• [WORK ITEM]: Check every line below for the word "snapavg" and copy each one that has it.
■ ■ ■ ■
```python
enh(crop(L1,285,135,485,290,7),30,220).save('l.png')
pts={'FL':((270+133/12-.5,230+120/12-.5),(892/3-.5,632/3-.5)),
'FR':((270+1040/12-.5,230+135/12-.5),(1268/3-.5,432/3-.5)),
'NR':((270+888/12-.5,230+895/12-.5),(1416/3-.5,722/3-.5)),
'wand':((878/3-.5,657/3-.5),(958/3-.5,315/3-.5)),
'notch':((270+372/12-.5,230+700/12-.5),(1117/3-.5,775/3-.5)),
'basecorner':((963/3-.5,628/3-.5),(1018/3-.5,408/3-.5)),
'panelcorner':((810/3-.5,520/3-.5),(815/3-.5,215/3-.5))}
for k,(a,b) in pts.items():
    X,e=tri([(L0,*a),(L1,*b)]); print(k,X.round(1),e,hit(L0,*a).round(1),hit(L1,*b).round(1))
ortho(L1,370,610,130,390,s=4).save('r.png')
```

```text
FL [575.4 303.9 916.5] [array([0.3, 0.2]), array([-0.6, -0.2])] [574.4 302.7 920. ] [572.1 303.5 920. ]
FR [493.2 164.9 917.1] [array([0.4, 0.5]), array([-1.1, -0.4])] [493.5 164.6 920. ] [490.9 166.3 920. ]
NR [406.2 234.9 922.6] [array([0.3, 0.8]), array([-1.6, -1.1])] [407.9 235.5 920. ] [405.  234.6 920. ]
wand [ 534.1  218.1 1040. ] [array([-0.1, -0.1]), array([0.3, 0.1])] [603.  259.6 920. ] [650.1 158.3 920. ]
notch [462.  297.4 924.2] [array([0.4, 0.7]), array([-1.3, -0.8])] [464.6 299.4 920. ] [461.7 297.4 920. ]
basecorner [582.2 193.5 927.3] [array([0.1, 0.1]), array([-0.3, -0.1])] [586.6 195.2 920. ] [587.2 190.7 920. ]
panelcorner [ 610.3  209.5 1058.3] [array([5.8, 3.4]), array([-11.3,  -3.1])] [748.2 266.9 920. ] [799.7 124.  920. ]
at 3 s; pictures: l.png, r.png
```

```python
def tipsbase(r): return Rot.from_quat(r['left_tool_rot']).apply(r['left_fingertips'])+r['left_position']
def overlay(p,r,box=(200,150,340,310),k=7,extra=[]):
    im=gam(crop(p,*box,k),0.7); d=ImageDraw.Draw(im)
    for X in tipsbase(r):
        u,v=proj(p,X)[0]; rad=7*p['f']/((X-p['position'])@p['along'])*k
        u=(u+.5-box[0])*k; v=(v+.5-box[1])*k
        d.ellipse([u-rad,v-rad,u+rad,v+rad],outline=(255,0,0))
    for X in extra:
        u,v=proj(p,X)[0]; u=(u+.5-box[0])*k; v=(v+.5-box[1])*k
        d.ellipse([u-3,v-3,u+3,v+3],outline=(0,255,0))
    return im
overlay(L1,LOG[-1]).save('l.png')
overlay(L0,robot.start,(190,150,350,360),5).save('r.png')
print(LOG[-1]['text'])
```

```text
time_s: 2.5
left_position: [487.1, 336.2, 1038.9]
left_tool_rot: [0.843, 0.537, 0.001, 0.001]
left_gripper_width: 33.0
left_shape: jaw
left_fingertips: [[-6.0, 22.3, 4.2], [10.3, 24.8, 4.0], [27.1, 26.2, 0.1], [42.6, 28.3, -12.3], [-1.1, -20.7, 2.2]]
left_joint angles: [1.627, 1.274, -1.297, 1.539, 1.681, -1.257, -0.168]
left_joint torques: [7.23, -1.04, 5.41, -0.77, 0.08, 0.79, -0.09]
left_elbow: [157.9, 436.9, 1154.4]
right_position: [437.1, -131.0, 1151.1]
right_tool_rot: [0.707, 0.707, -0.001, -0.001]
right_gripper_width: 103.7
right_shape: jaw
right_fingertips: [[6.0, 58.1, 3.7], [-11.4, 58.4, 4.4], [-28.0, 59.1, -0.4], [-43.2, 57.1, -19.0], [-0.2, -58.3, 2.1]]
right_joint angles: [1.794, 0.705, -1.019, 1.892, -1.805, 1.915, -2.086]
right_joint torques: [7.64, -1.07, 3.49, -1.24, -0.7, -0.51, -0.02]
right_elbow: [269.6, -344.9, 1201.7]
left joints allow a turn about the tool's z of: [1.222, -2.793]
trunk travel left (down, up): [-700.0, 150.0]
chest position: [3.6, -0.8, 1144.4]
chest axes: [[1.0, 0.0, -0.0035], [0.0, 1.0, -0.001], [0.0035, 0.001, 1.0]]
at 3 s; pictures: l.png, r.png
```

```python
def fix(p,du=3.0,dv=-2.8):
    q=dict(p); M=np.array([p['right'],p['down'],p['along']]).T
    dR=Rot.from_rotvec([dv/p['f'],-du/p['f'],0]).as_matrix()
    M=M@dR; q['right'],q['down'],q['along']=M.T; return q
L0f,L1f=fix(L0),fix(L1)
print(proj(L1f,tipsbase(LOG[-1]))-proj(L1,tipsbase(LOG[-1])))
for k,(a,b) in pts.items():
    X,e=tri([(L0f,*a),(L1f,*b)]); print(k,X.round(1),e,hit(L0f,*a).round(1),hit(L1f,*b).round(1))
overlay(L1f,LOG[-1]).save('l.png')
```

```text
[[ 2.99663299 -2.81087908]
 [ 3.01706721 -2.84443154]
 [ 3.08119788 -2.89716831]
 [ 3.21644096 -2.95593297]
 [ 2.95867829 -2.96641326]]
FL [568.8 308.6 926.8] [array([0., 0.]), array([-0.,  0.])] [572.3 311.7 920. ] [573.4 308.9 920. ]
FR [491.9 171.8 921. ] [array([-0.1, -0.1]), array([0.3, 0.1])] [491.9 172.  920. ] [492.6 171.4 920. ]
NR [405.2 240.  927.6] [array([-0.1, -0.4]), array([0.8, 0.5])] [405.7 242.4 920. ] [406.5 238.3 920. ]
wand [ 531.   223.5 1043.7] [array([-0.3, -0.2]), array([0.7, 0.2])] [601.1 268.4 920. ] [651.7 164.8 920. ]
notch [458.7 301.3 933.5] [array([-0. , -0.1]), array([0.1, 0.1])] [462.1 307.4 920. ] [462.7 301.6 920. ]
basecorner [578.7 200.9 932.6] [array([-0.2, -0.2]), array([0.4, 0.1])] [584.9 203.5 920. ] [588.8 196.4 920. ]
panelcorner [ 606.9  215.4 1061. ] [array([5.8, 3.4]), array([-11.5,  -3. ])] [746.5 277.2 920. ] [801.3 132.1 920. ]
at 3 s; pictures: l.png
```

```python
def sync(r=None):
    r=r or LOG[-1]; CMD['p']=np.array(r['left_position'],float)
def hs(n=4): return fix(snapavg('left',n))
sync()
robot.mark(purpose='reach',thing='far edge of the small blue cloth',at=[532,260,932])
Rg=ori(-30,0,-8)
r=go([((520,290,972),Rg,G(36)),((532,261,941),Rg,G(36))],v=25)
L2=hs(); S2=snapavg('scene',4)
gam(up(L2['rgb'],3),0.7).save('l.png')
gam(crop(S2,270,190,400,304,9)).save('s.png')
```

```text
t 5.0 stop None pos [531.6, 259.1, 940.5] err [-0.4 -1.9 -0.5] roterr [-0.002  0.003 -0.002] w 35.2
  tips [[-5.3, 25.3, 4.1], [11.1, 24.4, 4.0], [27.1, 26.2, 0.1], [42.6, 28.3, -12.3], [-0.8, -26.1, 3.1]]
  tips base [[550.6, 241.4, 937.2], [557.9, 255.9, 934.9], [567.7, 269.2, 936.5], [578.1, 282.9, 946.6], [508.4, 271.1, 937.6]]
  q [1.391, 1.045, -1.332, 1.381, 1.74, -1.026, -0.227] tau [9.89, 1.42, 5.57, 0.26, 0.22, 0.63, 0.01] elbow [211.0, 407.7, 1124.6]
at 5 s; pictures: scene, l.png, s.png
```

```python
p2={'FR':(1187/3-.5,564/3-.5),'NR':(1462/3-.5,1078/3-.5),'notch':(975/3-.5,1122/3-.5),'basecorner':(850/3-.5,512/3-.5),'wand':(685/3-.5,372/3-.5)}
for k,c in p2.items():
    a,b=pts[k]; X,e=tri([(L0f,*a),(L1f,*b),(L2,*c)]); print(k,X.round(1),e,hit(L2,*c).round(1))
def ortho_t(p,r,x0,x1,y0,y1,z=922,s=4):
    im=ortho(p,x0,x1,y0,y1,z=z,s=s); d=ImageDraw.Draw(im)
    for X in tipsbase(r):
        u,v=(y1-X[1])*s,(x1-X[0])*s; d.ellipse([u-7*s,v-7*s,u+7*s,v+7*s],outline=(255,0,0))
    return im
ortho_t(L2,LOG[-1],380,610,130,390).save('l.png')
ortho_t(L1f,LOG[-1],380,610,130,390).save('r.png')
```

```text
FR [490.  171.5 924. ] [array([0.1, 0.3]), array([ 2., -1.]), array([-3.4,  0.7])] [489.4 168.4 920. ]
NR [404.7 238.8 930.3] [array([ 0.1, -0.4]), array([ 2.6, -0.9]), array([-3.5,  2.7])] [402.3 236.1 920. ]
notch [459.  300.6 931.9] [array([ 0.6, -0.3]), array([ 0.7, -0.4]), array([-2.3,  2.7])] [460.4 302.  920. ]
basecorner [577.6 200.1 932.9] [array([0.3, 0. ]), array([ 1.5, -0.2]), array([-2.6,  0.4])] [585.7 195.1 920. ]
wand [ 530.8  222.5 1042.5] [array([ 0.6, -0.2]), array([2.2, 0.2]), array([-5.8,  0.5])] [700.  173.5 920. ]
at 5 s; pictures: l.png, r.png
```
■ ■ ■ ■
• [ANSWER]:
def hs(n=4): return fix(snapavg('left',n))
L2=hs(); S2=snapavg('scene',4)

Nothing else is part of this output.